Molybdenum-fluorine-doped SnO2 nanoparticles based on 3D interconnected carbon structure as matrix as high-performance lithium-ion anode material

The preparation of nanostructured anode materials which can adapt to lithiation strain with higher structural stability and specific capacity is the primary challenge for the development of lithium-ion batteries (LIBs). Herein, we developed a carbon-coated, fluorine-molybdenum-doped SnO2 (SnO2@C-MoF4) green composite with high long-term cycling stability and specific capacity. The composite materials were prepared by the NaCl template method. The carbonaceous composites prepared by the NaCl template method will form a three-dimensional (3D) interconnected carbon structure, which can well alleviate the problem of the large volume change of SnO2 during the lithium intercalation/delithiation process.

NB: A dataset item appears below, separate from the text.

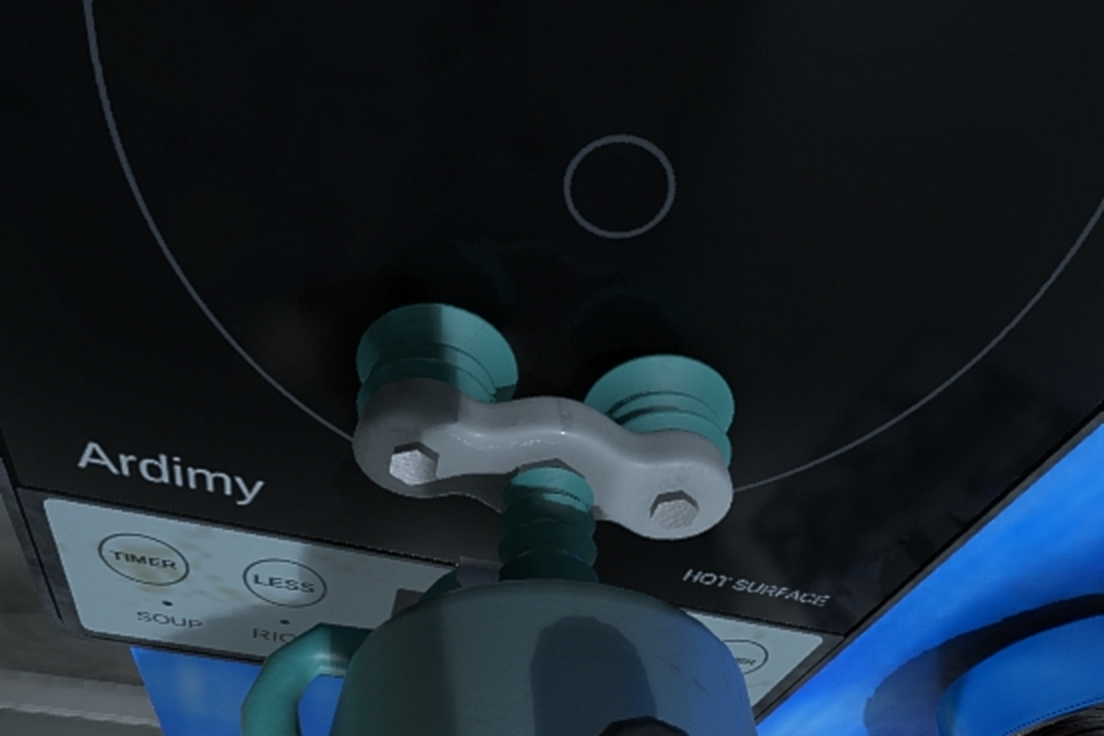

Thereby, under the premise of maintaining a higher specific capacity, it can improve the long-term cycling stability of tin-based lithium-ion battery anode materials to meet the requirements of high-performance lithium-ion battery anode materials. The SnO2@C-MoF4 composites prepared by the template method have an outstanding specific capacity (845.10 mAh/g) at 0.2 A/g, and superior cycling stability (749.19 mAh/g) was obtained after 800 charge-discharge cycles at 1.0 A/g.